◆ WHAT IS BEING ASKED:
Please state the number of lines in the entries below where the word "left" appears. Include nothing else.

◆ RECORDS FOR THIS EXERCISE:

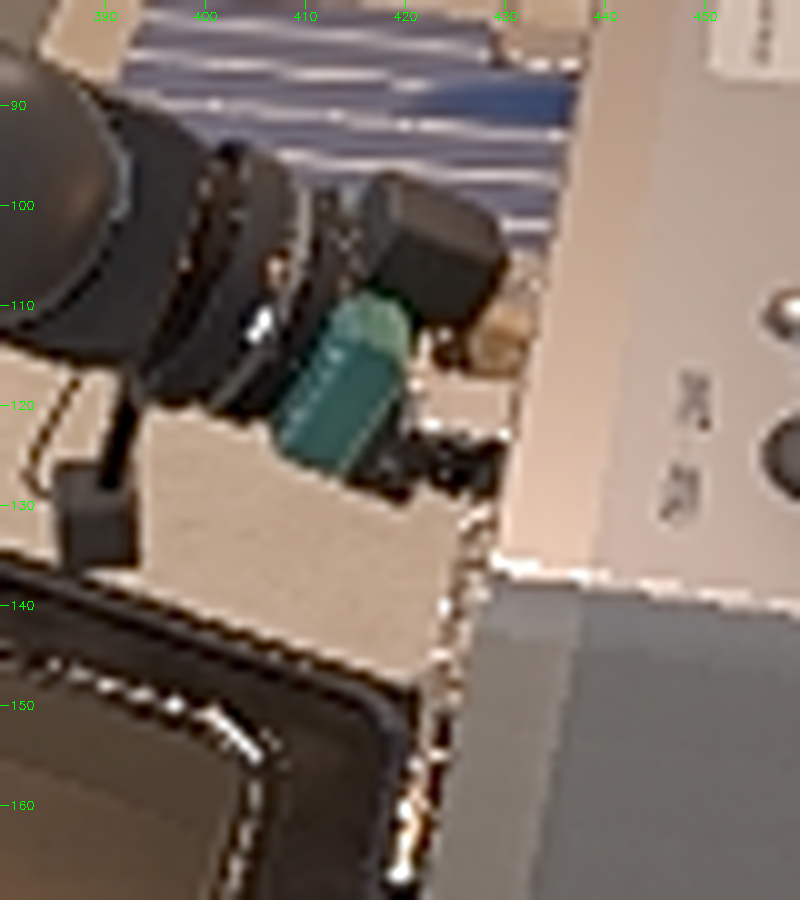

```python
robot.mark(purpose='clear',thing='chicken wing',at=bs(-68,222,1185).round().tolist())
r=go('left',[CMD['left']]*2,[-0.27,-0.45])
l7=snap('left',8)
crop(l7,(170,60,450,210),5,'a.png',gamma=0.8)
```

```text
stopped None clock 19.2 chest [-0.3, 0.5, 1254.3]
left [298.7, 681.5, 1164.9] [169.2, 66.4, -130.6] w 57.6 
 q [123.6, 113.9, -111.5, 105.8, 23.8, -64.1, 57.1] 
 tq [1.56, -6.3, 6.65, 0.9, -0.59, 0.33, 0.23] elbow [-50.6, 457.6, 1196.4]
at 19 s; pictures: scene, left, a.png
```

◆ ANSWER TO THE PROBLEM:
4